Rhumbix's live safety snapshot keeps track of where individual construction workers are located throughout the day:
Rhumbix says the goal isn't to get individual unproductive workers fired, but to find ways to build more efficient processes for construction sites. Like Frinault, Scheel was adamant that idle time on-site is rarely the result of laziness. "They're almost always waiting on something," said Scheel. "It's the very rare case that they don't want to work." But the bosses — the people who are making the decision to use these apps — don't always see it that way; some customers have wanted to use Rhumbix to smoke out workers who don't do their work. "We had to say no to people who wanted to pay us, because that's a shortsighted view of how to get better at construction," said DeWalt.
Systems are in place to ensure that Rhumbix isn't collecting data it shouldn't. Push notifications remind workers to clock out at the end of the day; if they haven't, another notification goes out when their foreman clocks out. On top of that, for the majority of the analytics dashboards that managers look at when trying to increase productivity, the information about individuals is anonymized and aggregated. But Rhumbix does have all the data on where people are and what they're doing, and could theoretically show to it to management — or even third parties — at any time. "You're going to have to trust us a little bit," said DeWalt.
Rhumbix recently announced a partnership with Bechtel, a global construction firm Scheel used to work for managing productivity in Chile's largest copper mine.

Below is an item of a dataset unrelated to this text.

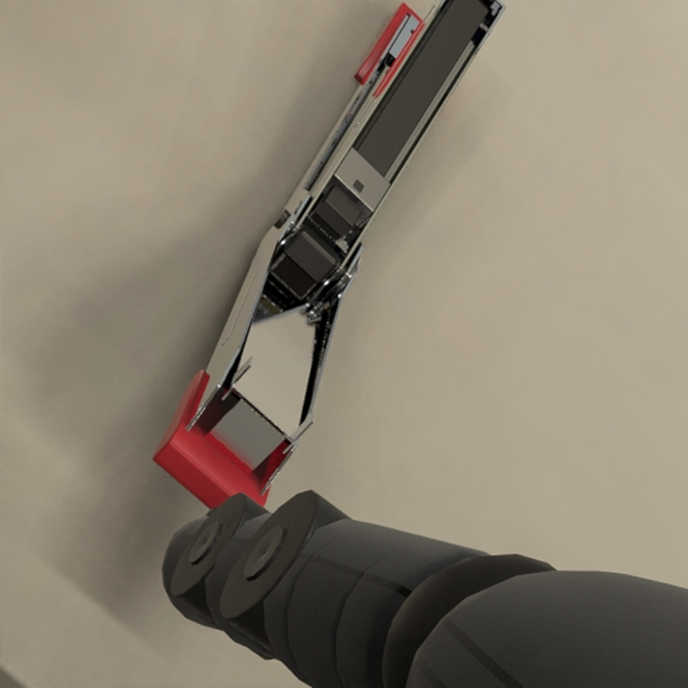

Bechtel has a $60 million "future fund" that backs Rhumbix; in exchange, Rhumbix gets to test some of its software with workers on Bechtel jobs around the world, while designing a product that will ultimately be sold or licensed to other private companies. Bechtel currently employs 58,000 people globally.
It's not just startups competing to build the best mobile tech tools for construction — major software and engineering companies are also interested. Honeywell, which has long manufactured worker safety equipment like hard hats and boots, today also sells wearable technologies that, for example, measure air quality and alert workers to the danger of gas leaks. Honeywell recently announced a partnership with Intel to expand its "connected worker" initiative, working on products such as sensors that can track the gestures of first responders in critical situations.

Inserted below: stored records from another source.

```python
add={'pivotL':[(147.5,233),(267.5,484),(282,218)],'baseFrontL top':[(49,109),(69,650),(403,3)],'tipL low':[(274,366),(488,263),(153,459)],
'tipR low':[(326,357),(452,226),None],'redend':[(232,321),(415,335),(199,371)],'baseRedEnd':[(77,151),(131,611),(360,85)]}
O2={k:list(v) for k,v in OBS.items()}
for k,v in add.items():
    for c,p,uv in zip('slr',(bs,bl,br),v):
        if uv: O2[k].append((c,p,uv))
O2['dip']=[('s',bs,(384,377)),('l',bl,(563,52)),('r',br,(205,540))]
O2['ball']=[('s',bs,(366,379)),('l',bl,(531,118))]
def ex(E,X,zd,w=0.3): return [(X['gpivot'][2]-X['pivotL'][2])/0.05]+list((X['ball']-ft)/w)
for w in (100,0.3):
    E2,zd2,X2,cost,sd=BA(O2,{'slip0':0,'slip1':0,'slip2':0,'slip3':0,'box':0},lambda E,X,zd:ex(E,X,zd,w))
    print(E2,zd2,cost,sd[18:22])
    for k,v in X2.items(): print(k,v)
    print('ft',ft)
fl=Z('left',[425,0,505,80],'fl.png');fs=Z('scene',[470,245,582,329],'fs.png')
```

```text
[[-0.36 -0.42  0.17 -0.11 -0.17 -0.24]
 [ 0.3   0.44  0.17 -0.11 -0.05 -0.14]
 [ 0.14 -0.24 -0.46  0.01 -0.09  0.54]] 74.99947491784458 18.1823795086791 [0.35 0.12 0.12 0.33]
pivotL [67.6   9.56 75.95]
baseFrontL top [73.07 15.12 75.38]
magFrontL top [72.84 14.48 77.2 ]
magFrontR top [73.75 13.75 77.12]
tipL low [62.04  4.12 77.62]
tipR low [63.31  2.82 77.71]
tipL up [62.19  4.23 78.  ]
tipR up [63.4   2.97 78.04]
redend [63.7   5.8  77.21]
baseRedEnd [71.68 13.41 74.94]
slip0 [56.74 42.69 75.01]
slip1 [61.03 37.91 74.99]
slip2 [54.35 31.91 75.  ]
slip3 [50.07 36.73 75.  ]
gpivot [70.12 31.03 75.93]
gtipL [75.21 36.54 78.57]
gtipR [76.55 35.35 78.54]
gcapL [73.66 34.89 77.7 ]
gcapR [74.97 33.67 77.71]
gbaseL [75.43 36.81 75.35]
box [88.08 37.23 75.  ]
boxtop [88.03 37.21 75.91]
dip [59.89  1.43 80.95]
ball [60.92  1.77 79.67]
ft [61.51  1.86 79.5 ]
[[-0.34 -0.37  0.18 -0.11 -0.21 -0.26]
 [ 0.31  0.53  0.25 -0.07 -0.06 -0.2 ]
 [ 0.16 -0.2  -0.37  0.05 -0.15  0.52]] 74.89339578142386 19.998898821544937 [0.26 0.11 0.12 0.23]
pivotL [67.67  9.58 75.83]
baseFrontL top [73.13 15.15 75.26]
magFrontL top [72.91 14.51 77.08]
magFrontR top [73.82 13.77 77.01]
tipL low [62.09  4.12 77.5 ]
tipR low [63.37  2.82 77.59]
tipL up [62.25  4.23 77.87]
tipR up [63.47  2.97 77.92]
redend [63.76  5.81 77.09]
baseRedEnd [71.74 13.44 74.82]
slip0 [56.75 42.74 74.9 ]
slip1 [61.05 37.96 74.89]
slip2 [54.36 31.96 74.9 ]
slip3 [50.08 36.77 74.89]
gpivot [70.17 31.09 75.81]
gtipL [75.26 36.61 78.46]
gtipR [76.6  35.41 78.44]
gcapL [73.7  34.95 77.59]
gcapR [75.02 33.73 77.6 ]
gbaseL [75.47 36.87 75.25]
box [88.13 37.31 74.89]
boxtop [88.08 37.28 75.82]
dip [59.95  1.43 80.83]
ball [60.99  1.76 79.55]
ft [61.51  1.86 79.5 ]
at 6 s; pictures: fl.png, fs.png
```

Lorie Wigle, who is the general manager of security for Internet of Things projects at Intel, said when safety is the primary concern, privacy often becomes secondary. "We need to weigh the benefit of the solution that we're implementing against the potential impact to privacy," she said. "We shouldn't be collecting data that we don't really need to collect."
Mobile technologies with the capacity to track us already permeate our personal lives, but they are going to be increasingly powerful tools for monitoring our working lives as well. It's now, and not later, that privacy protection should be incorporated into these devices. Workers across industries will only see more of this kind of monitoring as the prices of devices fall and the pressure to increase productivity increases. When Silicon Valley entrepreneurs talk about the future of work, they talk about increased freedom; that's not what this kind of monitoring looks like.